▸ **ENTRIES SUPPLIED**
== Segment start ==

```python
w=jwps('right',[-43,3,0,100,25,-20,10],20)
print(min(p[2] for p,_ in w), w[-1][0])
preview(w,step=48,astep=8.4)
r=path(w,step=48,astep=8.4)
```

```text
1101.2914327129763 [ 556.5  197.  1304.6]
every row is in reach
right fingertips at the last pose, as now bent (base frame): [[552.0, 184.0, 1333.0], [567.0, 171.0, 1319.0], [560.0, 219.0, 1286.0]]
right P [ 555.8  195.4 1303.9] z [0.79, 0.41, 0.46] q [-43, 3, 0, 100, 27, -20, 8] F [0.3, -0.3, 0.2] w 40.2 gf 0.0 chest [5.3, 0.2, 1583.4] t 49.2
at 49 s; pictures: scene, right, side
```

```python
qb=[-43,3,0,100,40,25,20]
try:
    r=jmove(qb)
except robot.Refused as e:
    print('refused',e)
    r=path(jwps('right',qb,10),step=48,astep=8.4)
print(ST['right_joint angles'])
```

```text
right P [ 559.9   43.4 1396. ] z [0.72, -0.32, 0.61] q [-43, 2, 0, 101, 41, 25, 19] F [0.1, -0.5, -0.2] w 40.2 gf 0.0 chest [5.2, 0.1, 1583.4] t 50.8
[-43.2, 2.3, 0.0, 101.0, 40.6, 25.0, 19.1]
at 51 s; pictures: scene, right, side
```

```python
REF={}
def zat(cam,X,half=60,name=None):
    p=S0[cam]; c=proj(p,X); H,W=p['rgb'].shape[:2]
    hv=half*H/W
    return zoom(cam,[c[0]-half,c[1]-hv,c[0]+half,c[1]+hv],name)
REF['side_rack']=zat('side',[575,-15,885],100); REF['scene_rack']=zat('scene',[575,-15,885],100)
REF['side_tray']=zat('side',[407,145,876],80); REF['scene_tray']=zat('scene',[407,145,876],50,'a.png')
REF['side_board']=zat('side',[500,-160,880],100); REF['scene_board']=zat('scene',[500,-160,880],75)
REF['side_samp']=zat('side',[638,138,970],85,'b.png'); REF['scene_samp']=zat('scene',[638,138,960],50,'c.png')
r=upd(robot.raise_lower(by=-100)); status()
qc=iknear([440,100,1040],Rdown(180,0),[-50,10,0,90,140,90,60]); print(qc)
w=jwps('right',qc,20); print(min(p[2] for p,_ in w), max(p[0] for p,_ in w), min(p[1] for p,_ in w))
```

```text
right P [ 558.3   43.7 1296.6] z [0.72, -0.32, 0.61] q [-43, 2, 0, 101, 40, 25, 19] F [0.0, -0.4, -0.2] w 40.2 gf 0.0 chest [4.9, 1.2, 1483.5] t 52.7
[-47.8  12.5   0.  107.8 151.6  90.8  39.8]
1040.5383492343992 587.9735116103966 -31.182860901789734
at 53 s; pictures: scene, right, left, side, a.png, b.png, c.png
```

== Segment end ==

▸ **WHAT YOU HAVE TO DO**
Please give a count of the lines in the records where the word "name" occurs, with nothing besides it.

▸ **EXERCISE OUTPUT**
2